The Dull Eyes of the Consumer

Martin Mackay has a problem. That problem is that he works on retail, and the customers he has to deal with can't tell their backsides from their elbows...


1. Just Listen!

The dull grey eyes in front of him looked like they were trying to spark into some sort of life. Martin could see a process at work, wheels turning as they sought to grasp the words he had just spoken. Martin held a faint hope in the pit of his soul that the man in front of him might actually, finally understand his point at the third time of asking.

"But, it's under warranty!" The man demonstrated in four words that he had not managed to comprehend Martin's point. He ran a hand through his thick brown hair and questioned in his mind whether or not to ask for the general manager. As a team leader he had the authority to tell customers when they were out of luck, but if they were going to waste his time like this he was going to get annoyed. Plus, five more minutes and he was on lunch. He wanted to go on time (for once).

One more try, one more desperate attempt to make the balding, somewhat sweaty man in front of him see sense, so they could both move on with their lives, and Martin could escape the man's stale body odour.

"Look, sir, the laptop you bought has a manufacturer's guarantee for parts and labour. If it dies of its own accord, regardless of where the fault lies, they will gladly collect it and fix it. If it gets broken as the result of accidental damage, or neglect, or gets a virus... that's not covered by their terms."

The laptop whirring away on the service desk was displaying an image that Martin knew for a fact was in fact virus-related. 'SECURE YOUR PC FROM VIRUSES USING MEGA-DEFENDER PRO' was not the sign of a legitimate anti-virus program. Mega-Defender Pro didn't exist, and anything that asked for credit card details before you could use your laptop for anything else... a big no-no.

The chances were the man had been using his laptop inappropriately in some way shape or form and this had landed himself in trouble. Unfortunately for him this wasn't Martin's problem.

"If I send this laptop back to the manufacturers as it stands, I can promise you they'll either not repair it and send it right back to us, or deal with the virus and charge you for the privilege. Your cheapest option is to purchase some anti-virus software and give that a try."

The bald man looked worried. Did he have a wife or girlfriend at home that would be seriously angry with him should he return home without a new laptop, or without having gotten the current one fixed? Did this hypothetical (very hypothetical) partner know what he'd done to get a virus in the first place?

"Look mate, I know my rights..." Oh goody, he knows his rights. Thinks he knows anyway... "and under the Sale of Goods Act..."

Martin put a hand up. "Let me stop you right there. The Sale of Goods Act doesn't cover misuse. This laptop was sold to you in good condition. It was sealed, straight from the factory. There is no inherent hardware fault that I can find. They don't come with built-in viruses." He was being a touch snarky now, but he was getting fed up.

"I'm not going anywhere without a new laptop!" The man's voice started to rise and the veins on his wrinkled forehead began to bulge.

"Then sir, you will be here a very long time. I have done all I can do. I have given you all the advice I can. The options you have open to you now are the one's I've explained. It is not store policy to replace laptops that have been corrupted by viruses. It is not the policy of the manufacturers either. I can get the laptop sent away with the risk of them charging you for their time, or you can buy anti-virus software. Those are your choices. Nothing else." I hate dealing with these idiots.


"Hey Martin." Said the manager as he stepped into the office the following Monday for a briefing. "Got a bit of news for you. Remember that man last week, the one with the laptop virus?"

"Oh jeez, yeah, wanted us to hand him a replacement because of his mistake."

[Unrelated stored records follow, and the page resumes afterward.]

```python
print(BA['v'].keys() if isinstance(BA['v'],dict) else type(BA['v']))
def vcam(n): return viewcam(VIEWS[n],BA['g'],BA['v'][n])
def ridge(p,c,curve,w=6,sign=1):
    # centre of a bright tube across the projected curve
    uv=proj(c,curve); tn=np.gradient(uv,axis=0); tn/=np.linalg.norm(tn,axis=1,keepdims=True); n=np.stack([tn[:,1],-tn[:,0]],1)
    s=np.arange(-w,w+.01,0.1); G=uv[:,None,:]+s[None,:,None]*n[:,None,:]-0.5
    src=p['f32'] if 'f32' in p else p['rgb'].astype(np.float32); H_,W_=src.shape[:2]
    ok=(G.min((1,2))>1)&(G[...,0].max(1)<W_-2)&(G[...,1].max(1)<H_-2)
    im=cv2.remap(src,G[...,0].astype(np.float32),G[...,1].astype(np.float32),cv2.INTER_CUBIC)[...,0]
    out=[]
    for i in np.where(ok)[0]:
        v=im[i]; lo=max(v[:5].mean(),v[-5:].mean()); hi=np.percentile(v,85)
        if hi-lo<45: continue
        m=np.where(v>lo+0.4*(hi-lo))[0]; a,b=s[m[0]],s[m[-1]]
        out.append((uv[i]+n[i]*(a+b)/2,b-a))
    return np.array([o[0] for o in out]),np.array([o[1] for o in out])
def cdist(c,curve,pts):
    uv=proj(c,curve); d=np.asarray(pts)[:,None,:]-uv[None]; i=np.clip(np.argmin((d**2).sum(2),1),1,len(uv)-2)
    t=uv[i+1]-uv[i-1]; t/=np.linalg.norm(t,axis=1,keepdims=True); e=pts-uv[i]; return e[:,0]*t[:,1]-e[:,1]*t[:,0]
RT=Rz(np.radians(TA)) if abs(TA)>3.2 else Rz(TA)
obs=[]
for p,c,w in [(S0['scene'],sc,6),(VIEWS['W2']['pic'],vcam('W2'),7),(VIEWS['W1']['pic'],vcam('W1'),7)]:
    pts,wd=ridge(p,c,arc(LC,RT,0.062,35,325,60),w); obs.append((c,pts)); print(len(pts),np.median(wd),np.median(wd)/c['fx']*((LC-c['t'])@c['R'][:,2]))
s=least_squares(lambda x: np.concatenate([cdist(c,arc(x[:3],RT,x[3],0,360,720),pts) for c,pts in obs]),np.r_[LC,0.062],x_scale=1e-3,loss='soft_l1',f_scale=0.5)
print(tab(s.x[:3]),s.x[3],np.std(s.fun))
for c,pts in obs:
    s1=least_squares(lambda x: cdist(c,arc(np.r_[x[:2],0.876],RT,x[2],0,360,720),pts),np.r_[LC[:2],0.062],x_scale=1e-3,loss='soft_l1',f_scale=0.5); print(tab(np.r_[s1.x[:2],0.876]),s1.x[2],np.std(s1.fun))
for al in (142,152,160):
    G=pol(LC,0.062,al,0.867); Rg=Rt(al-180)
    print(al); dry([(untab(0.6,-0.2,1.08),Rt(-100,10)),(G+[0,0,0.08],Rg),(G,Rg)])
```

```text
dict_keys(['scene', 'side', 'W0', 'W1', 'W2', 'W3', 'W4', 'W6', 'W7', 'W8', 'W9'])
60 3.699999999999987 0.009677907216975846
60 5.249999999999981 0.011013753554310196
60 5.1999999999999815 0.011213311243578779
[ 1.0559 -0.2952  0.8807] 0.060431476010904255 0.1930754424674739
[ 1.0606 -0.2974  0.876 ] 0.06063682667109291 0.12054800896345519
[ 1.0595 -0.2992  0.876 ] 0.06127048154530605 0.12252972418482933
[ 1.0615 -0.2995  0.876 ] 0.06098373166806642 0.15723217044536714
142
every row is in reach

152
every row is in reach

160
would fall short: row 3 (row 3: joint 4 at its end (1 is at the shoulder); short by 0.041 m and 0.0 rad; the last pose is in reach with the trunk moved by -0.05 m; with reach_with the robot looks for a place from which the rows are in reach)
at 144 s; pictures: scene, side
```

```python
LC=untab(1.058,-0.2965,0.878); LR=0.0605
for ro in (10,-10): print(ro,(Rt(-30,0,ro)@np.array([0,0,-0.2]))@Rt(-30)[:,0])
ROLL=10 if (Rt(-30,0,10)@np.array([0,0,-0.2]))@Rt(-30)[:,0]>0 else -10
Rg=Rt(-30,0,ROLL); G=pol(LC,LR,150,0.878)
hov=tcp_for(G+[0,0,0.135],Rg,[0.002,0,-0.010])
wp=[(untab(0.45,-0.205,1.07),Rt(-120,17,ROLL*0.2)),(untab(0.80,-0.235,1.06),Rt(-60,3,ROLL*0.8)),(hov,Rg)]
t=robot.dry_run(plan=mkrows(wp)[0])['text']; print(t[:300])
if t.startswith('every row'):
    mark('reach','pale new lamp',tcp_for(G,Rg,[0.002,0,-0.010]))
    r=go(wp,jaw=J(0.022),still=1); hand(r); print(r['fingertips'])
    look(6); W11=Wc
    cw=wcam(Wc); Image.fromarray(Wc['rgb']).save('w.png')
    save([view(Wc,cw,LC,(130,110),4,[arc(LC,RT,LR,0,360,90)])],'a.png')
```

"The very same. Well..." The manager looked a tad resigned. "Head office rang. Apparently the customer got on to them and had a right moan. Threatened to make a formal complaint."

Martin's heart sank. He knew what was coming.

"We have to give him an exchange. Customer is coming in later on today. Sorry mate, I know it sucks."

That was an understatement. Once again rules and procedures were followed to the letter, only to mean nothing in the face of someone who stamped their feet like a petulant child. Martin sighed. Some things never changed.